Journalist Jon Wiener writes on China Beat about the lack of any real official attention to imprisoned artist Ai Weiwei at the Venice Biennale, the summer’s largest global art event. The most obvious mention of Ai was an obscure sign along the canals reading “Bye Bye Ai Weiwei,” which some observers found offensive rather than supportive of Ai:
But the artist, Giuseppe Tampone , insisted that “Bye Bye” was not mistranslation, that he had been misunderstood. At the website www.byebyeaiweiwei.com, his explanation was presented in hard-to-understand English: “Bye Bye Ai Weiwei for all those that will not shout by any means ‘I don’t accept the bye bye.’”
The rest of his statement needs translation into comprehensible English: Stampione argued that “Hello Ai WeiWei” was “too easy,” because it seemed to offer hope, while hope in his view implied a passive stance. What was required, he argued, was “to realize the terrible situation in which Ai WeiWei is living today,” and then to take action to free him—political action, pressuring government leaders to take a stand and make demands of the Chinese authorities.
One more meaning he said he wanted to convey: “Bye Bye Ai Weiwei for all those who think that it could never happen to them.” Fair enough. Nevertheless, “Bye Bye Ai Weiwei” must be judged a failure.

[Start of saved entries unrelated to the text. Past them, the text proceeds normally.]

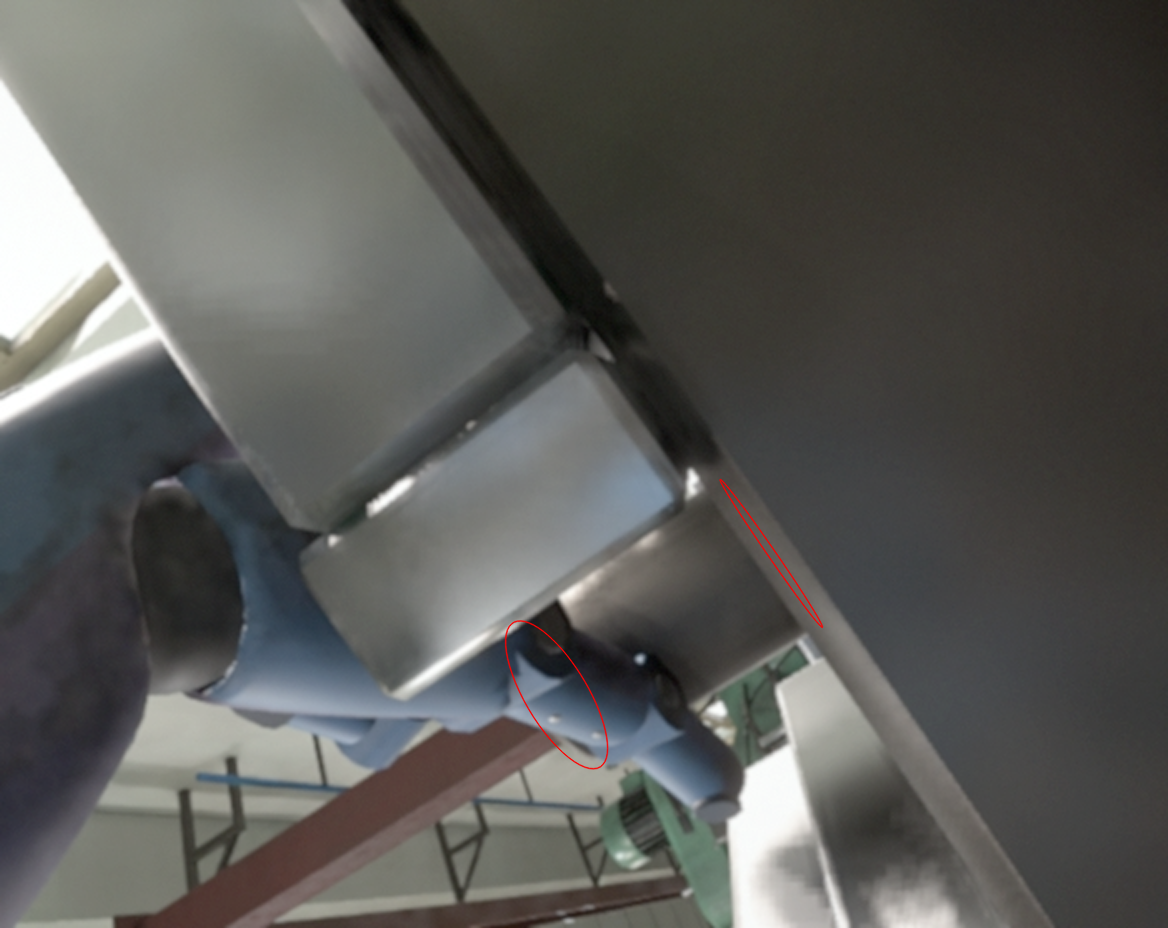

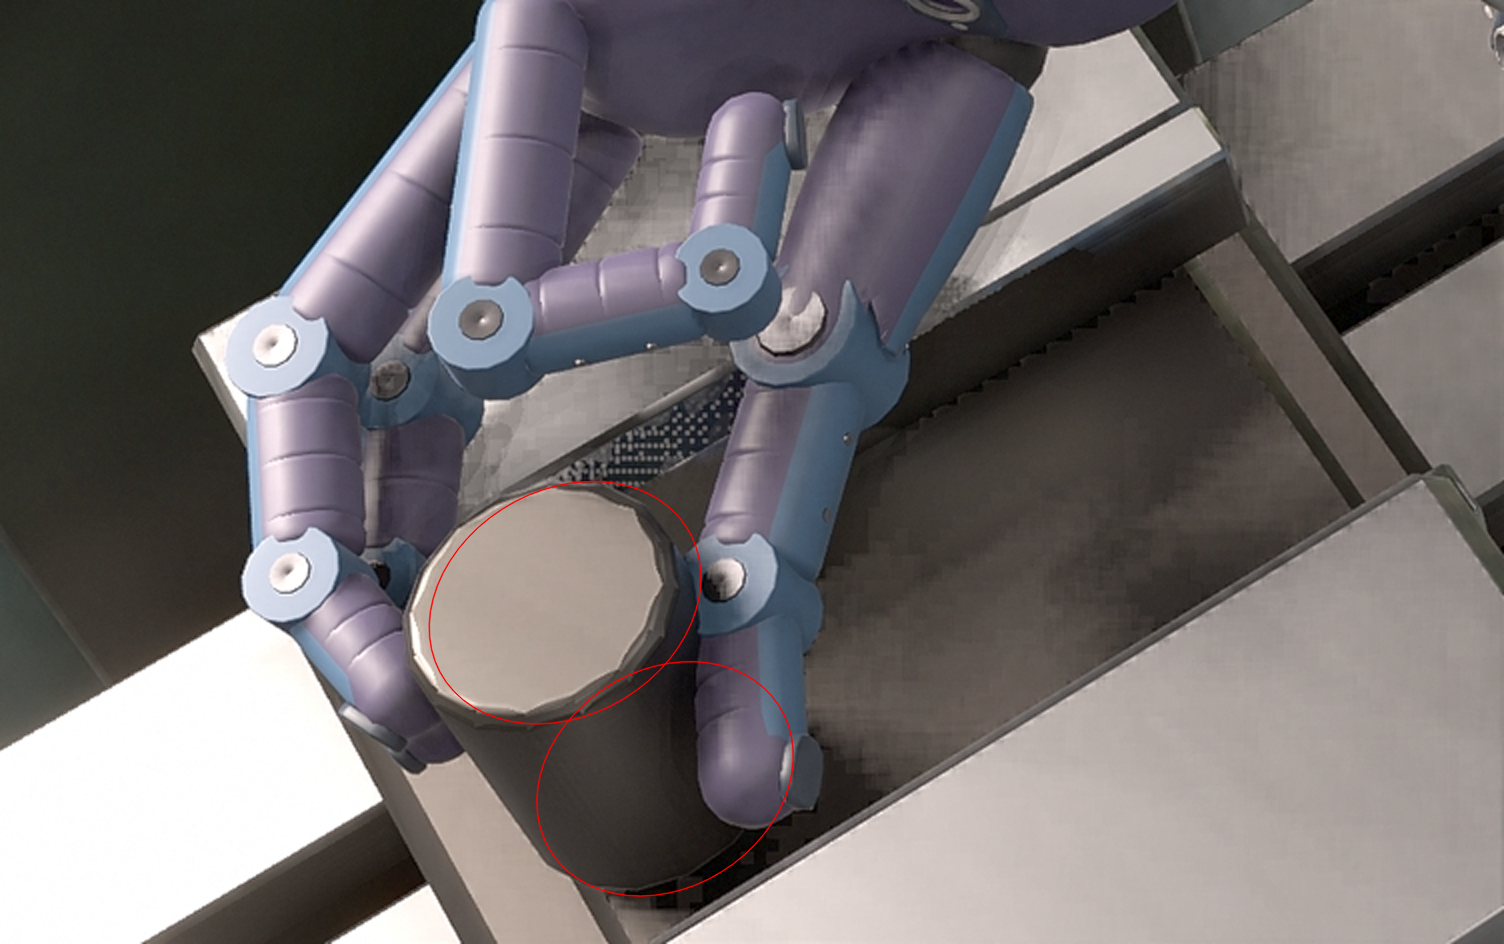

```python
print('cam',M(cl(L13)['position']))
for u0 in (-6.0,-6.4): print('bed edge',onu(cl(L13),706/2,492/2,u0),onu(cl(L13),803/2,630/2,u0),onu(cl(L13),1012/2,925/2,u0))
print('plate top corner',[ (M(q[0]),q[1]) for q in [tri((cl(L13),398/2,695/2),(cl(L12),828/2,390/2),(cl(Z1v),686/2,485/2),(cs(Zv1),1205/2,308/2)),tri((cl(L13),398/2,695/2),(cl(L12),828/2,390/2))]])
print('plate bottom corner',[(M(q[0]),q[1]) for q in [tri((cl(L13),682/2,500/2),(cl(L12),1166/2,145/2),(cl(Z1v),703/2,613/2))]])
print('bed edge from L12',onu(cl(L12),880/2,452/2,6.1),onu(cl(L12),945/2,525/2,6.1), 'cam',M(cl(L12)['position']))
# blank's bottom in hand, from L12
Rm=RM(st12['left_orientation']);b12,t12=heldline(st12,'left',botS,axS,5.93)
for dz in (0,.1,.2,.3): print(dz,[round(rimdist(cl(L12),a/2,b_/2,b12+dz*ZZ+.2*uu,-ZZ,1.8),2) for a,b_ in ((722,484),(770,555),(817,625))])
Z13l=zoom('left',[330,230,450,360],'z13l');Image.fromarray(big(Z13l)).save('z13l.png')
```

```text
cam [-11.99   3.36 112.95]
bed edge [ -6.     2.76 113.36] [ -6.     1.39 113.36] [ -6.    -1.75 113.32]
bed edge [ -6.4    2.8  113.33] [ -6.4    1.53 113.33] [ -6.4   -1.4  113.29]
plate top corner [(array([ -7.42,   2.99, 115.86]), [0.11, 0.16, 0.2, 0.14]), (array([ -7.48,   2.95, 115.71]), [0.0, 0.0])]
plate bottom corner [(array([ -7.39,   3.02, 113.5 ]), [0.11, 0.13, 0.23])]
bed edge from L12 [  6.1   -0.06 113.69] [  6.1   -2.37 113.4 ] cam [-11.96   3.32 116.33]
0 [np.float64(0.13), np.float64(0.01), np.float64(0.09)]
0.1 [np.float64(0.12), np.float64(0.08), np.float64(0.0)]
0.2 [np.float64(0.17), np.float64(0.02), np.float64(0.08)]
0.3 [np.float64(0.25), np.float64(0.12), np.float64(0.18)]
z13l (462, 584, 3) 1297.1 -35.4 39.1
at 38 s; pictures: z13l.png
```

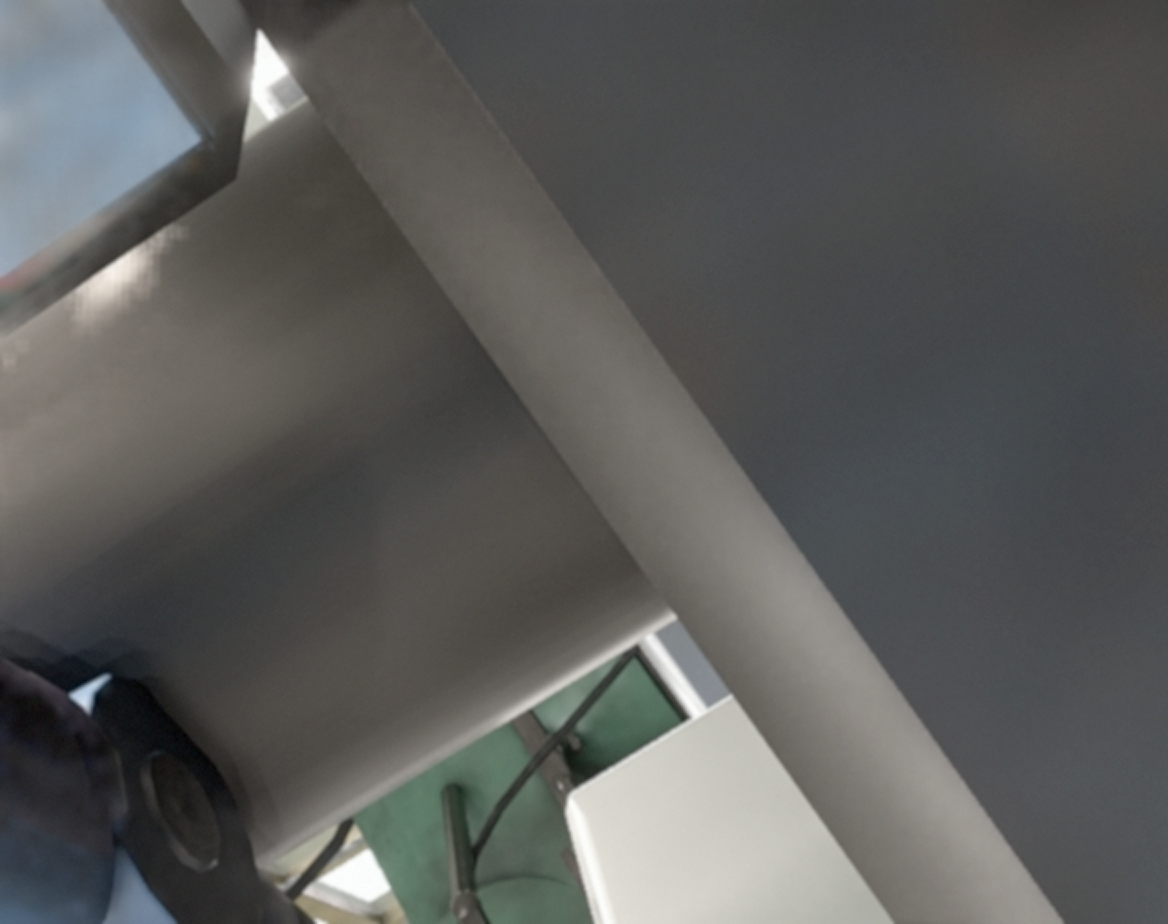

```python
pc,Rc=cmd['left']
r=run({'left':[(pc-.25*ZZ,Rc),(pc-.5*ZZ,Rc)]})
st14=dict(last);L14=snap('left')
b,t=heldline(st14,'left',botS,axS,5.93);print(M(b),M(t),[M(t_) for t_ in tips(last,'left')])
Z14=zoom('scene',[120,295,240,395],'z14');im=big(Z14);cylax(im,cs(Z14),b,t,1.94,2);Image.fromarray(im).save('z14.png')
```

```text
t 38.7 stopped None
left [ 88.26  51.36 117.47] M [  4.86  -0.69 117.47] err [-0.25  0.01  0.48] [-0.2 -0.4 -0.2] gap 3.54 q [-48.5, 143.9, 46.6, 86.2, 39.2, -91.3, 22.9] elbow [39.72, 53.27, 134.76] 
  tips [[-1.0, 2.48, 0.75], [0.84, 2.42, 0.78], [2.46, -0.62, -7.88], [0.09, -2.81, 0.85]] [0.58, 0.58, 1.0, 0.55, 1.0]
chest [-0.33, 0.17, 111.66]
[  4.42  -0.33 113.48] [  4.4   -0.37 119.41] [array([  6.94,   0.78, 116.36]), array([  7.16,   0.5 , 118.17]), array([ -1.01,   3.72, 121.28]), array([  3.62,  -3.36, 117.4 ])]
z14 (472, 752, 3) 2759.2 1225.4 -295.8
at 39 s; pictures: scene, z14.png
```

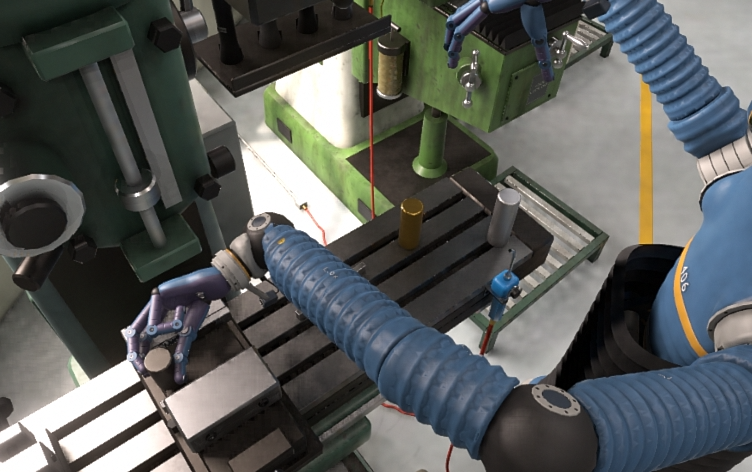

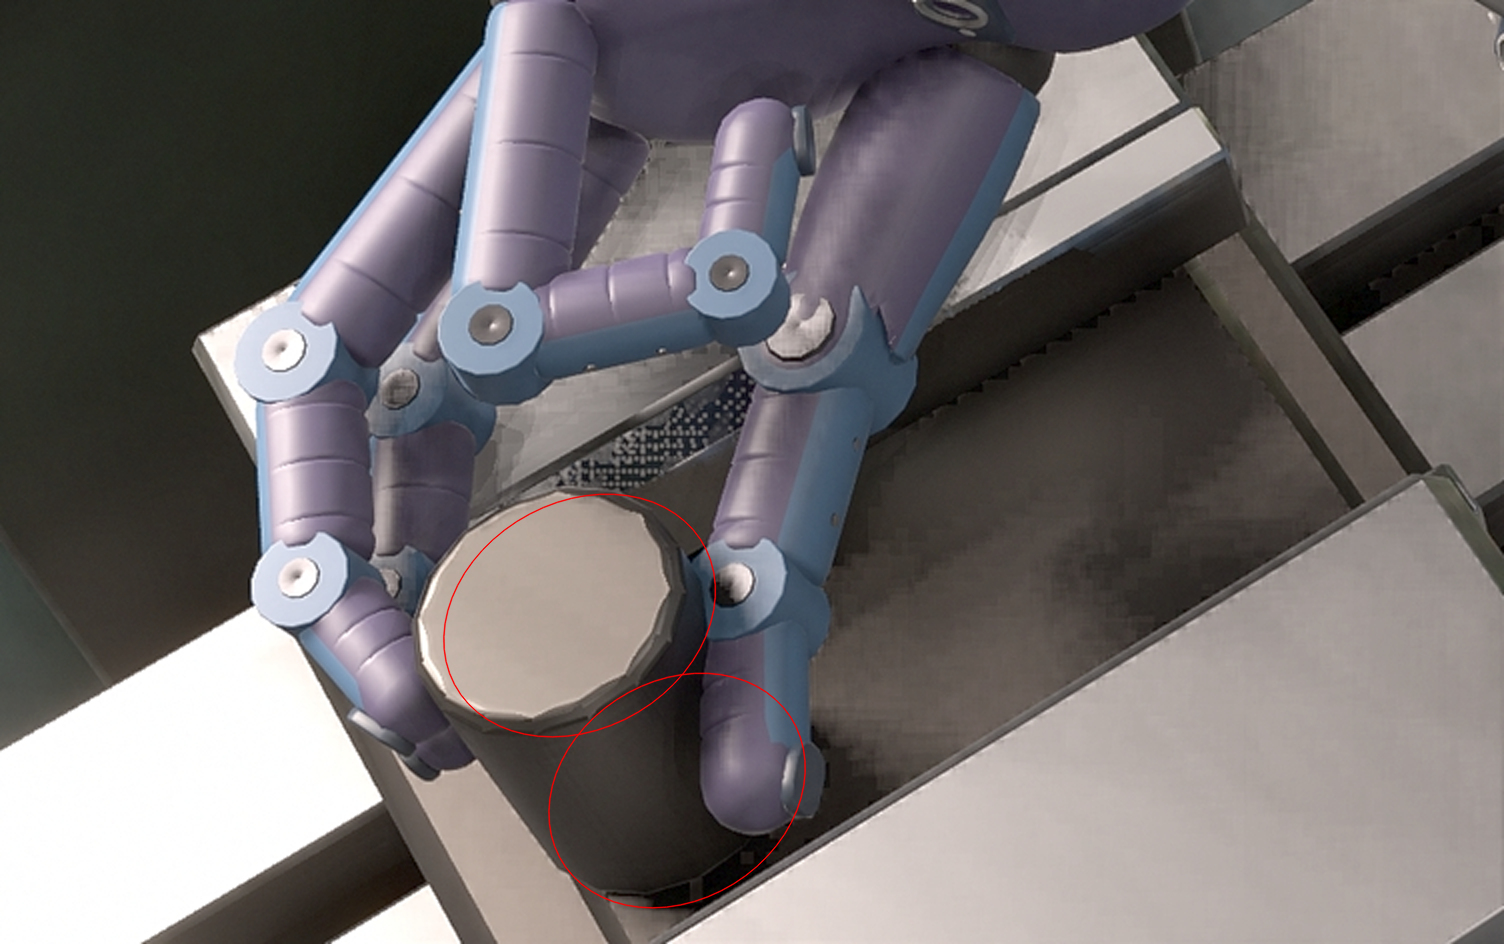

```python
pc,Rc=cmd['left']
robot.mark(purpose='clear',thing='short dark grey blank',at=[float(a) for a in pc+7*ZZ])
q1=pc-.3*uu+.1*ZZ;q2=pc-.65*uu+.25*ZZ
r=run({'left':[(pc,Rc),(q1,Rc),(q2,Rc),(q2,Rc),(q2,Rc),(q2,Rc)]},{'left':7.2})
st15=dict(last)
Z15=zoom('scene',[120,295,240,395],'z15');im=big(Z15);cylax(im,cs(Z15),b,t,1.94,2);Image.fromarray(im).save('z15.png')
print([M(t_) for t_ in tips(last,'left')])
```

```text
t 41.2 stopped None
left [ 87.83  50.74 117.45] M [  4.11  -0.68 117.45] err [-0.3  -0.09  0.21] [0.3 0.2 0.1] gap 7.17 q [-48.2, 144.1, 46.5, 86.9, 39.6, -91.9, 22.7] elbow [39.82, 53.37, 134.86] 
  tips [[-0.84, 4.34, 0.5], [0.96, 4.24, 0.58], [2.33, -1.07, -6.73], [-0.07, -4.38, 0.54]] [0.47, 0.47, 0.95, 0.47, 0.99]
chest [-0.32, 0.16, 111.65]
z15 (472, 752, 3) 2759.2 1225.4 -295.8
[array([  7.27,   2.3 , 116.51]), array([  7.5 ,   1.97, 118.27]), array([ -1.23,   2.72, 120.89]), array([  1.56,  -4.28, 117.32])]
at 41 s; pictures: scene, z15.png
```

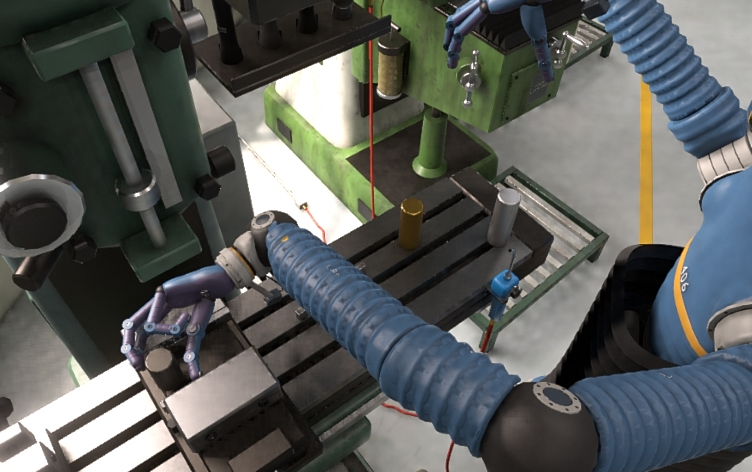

[…] Perhaps the most striking thing about all this is the absence of any recognition of Ai Weiwei’s imprisonment on the part of the officials of the Biennale, especially curator Brice Curiger. Ai Weiwei was mentioned only once at an official event: at the first day opening of the preview, Paolo Baratta, president of the Biennale, told reporters, “We are great friends with the Chinese.” Then came a pause that implied “but,” followed by “I have written a letter to the ambassador of China in Italy saying how wonderful it would be if we could have happy news about Ai Weiwei.” And that was it for Ai WeiWei at the 2011 Venice Biennale.